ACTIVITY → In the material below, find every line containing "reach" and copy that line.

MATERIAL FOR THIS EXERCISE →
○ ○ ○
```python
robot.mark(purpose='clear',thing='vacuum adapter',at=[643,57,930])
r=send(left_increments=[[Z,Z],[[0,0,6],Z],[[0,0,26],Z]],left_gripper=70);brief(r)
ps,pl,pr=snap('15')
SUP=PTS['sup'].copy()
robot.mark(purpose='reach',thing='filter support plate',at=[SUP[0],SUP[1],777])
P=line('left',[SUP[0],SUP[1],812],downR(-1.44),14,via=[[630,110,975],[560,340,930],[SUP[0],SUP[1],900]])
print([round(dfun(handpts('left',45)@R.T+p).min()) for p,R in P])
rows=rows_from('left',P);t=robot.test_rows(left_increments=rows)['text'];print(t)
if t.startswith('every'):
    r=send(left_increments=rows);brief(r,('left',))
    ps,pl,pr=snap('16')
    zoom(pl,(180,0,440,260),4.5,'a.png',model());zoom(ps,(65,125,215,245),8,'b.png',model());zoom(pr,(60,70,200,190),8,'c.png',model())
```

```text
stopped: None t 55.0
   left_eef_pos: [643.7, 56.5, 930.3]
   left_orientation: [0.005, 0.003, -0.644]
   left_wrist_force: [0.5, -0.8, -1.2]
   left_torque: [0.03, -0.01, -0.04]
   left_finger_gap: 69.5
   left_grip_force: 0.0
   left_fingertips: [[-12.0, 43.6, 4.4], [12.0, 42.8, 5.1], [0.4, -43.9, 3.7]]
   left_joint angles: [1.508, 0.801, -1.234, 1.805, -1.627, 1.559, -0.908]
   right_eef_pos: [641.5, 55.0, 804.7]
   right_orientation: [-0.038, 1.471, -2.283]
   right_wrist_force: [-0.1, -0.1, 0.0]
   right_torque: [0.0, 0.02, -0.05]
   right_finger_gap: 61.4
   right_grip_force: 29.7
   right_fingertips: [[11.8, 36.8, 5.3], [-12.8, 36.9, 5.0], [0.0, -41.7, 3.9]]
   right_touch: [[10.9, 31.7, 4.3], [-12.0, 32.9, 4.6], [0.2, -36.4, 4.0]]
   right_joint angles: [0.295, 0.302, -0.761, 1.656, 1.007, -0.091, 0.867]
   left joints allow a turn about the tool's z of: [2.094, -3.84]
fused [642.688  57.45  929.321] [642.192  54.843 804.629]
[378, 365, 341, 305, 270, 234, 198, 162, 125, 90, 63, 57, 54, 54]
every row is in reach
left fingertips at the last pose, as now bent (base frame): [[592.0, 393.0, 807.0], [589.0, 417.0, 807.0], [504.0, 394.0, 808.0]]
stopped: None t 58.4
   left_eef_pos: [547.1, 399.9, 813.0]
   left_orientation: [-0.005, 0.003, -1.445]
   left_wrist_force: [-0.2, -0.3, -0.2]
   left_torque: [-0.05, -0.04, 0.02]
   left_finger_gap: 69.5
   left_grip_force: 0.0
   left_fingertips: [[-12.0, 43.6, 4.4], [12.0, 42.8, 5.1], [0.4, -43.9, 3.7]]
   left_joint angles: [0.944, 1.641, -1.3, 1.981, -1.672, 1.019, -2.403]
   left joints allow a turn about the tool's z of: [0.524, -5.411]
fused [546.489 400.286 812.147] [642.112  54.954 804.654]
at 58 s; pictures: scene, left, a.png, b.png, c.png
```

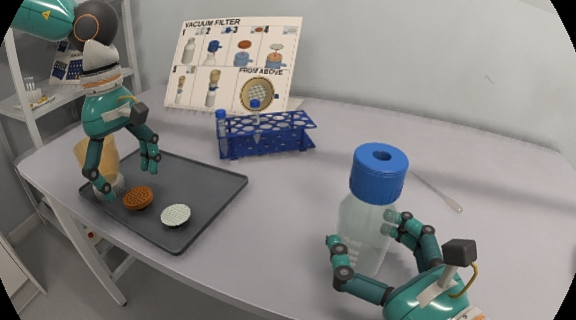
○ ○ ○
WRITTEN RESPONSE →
robot.mark(purpose='reach',thing='filter support plate',at=[SUP[0],SUP[1],777])
every row is in reach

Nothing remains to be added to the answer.